Um die Bildungspflicht für die Eltern durchzusetzen, hat sich 2006 eine Initiative, das "Netzwerk Bildungsfreiheit" gegründet, Das "Netzwerk Bildungsfreiheit" ist ein bundesweiter Zusammenschluss von Organisationen, Elterninitiativen und Einzelpersonen, denen das Recht auf freien Zugang zur Bildung, freie Wahl und freie Gestaltung des individuellen persönlichen Bildungsweges unter Zuhilfenahme öffentlicher wie privat initiierter Ressourcen ein Anliegen ist.

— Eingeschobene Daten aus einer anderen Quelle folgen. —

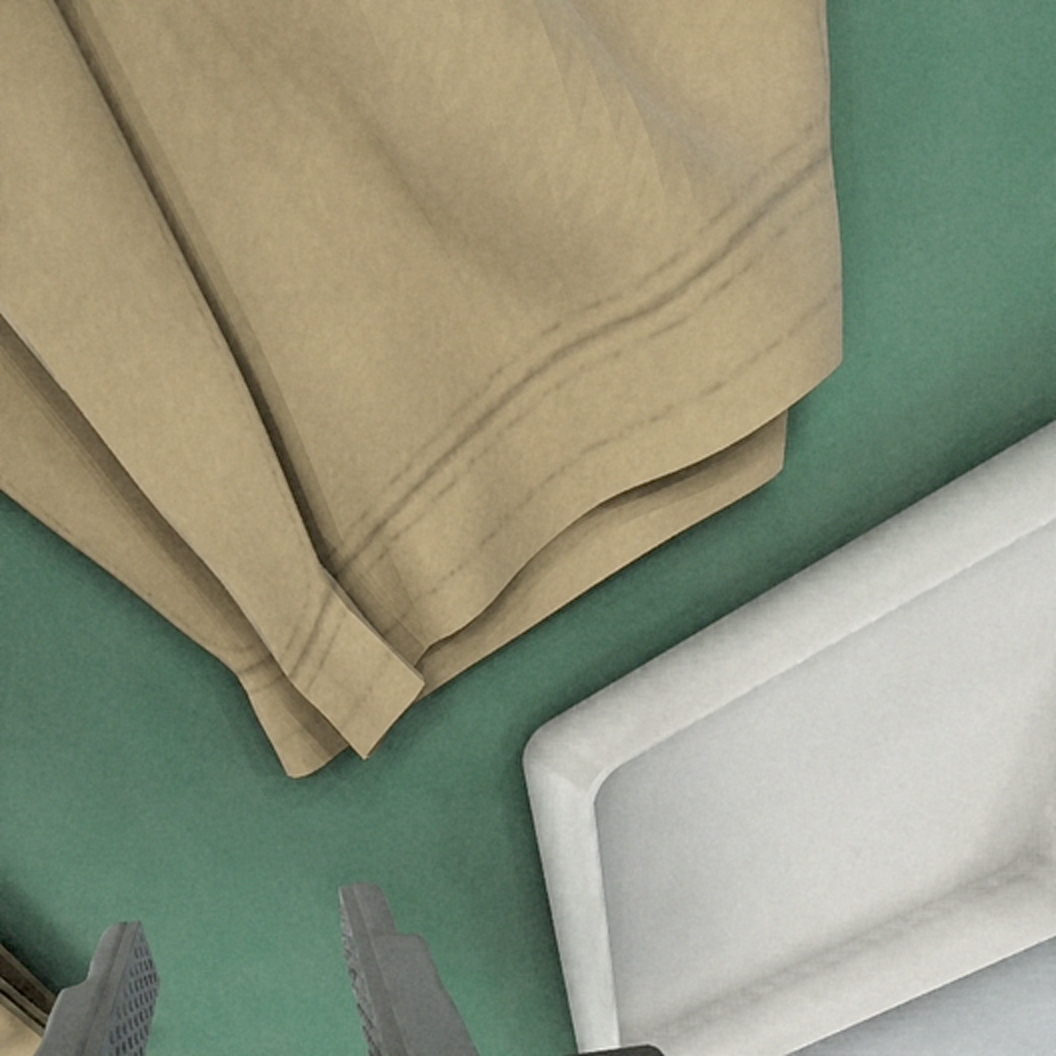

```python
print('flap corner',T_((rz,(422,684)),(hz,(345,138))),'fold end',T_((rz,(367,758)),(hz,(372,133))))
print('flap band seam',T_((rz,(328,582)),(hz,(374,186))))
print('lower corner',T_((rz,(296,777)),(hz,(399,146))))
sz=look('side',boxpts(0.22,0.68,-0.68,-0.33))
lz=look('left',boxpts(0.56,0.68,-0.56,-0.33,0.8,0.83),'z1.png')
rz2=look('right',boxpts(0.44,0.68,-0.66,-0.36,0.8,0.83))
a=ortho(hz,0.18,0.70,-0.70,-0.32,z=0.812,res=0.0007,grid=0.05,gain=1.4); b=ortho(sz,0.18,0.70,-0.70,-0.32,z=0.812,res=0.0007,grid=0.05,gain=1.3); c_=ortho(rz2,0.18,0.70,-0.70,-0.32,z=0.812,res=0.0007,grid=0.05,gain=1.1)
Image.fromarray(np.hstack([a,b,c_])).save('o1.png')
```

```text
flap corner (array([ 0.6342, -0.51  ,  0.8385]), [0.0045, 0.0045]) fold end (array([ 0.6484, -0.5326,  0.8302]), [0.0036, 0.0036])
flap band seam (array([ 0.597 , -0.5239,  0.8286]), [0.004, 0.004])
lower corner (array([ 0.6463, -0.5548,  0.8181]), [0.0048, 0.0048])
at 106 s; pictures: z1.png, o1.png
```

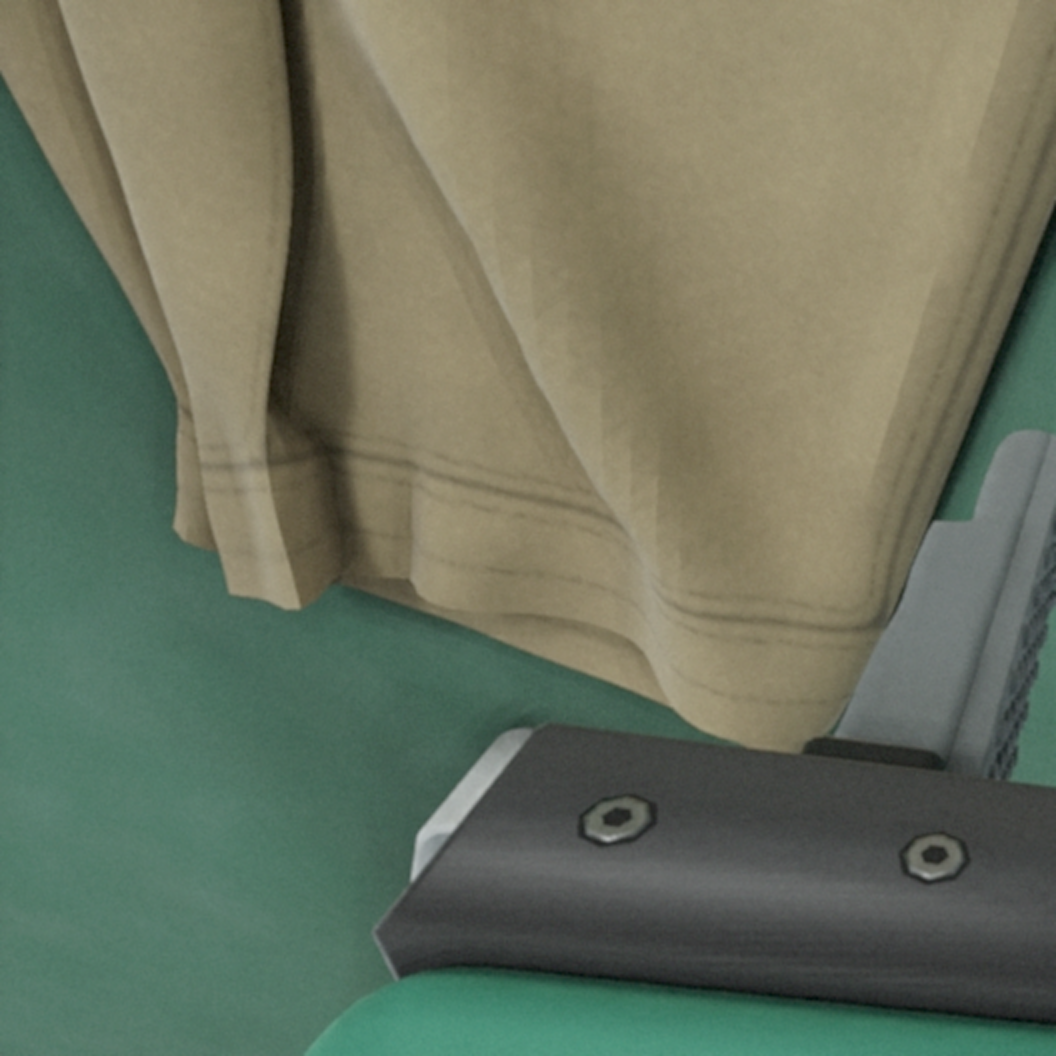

Darunter finden sich z. B. der "Bundesverband Natürlich Lernen e.V.", die "Stiftung Netzwerk Hochbegabung", das "Europäische Forum für Freiheit im Bildungswesen" (effe), der Verein "Schulbildung in Familieninitiative e.V.", die Initiative "Deutschhilfe für Ausländer" und viele mehr, sowie zahlreiche Universitätsprofessoren, Pädagogen, Ärzte, Juristen, Psychologen, Therapeuten sowie engagierte Eltern und SchülerInnen aus dem (religiös bis alternativen) Lager der Homeschooler. Insbesondere wird die Umsetzung von Artikel 26 (3) der Allgemeinen Erklärung der Menschenrechte verlangt, worin festgeschrieben ist: "Eltern haben dasvorrangige Recht, die Art der Bildung und Erziehung, die ihre Kinder erhalten sollen, zu wählen." Die Initiative hat im Februar 2006 dem UN-Bildungskommissar Vernor Muñoz auf seiner Reise durch Deutschland berichtet.

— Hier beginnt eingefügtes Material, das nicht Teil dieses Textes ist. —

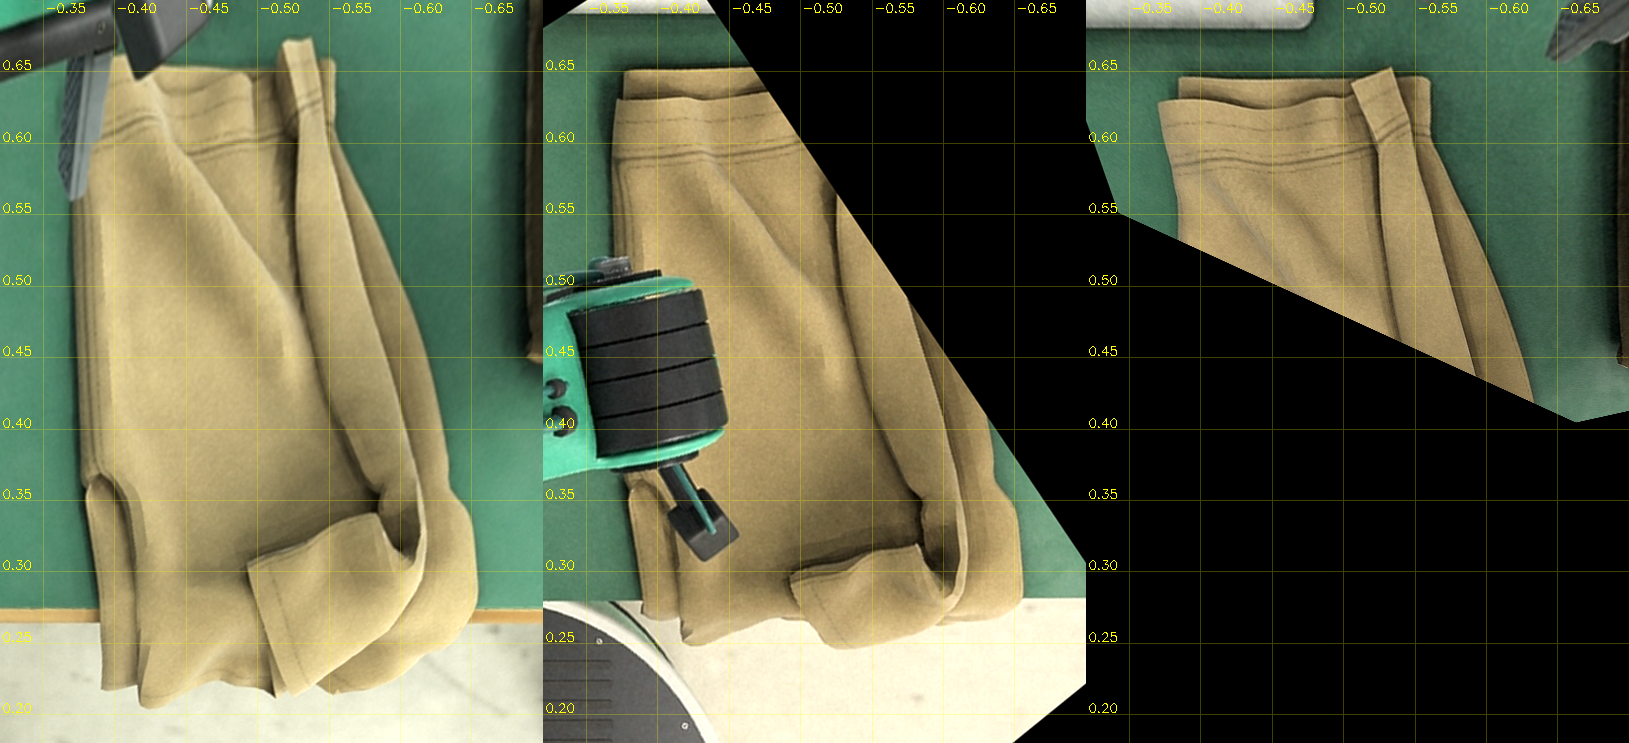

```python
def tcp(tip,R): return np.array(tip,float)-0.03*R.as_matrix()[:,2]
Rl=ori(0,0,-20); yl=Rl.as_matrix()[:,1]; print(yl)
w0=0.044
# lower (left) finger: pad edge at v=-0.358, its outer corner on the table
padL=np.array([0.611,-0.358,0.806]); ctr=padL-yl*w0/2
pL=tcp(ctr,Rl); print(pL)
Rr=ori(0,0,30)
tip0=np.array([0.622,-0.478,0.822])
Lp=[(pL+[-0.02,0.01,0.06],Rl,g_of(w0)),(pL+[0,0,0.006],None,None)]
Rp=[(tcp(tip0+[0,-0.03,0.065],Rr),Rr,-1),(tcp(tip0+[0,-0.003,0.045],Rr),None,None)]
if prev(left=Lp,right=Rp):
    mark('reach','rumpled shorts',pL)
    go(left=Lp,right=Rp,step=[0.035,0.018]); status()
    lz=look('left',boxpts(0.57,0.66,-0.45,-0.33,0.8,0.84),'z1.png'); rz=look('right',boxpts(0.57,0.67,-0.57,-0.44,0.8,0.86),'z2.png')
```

Einwände gegen eine Bildungspflicht
Auf die folgenden Fragen müssen Homeschooler meist antworten: 1. Beim Domizilunterricht (Homeschooling) droht Isolation und mangelndes soziales Lernen
Die Antwort auf diese Frage hängt davon ab, wie hoch man den Wert des sozialen Lernens in den Massenschulen einschätzt. Dass dort soziales Lernen stattfindet, ist wohl unbestritten. Aber wenn wir uns anschauen, was manchmal gelernt wird, dann kann einem durchaus schlecht werden. Wenn Durchsetzungsfähigkeit bedeutet, sich mit cooler Lippe über Drogenangebote, drohende Messer, Erpressung, Bullying oder sexistische Anmache hinwegzusetzen, darf ich mich als Elternteil wohl fragen, ob ich das für mein Kind möchte oder als wertvoll erachte. Dem Staat bestreite ich das Recht, dass er mir vorschreiben will, welche sozialen Lernprozesse mein Kind machen muss. Ich möchte das soziale Umfeld meines Kindes selbst bestimmen können. Bezüglich der Frage der Isolation der Kinder beim Domizilunterricht zeigen amerikanische Studien (Taylor, 1986; Bliss, 1989; Ray/Wartes, 1991), dass die Kinder meist weiterhin rege am Leben ihrer Altersgruppenmitglieder teilnehmen und ein hohes Selbstbewusstsein entwickelt hätten. 98% gehen mindestens zweimal pro Woche zu Freizeitaktivitäten außer Haus. Sie machen also ausreichend soziale Lernprozesse, allerdings nicht in einem brutalen Umfeld.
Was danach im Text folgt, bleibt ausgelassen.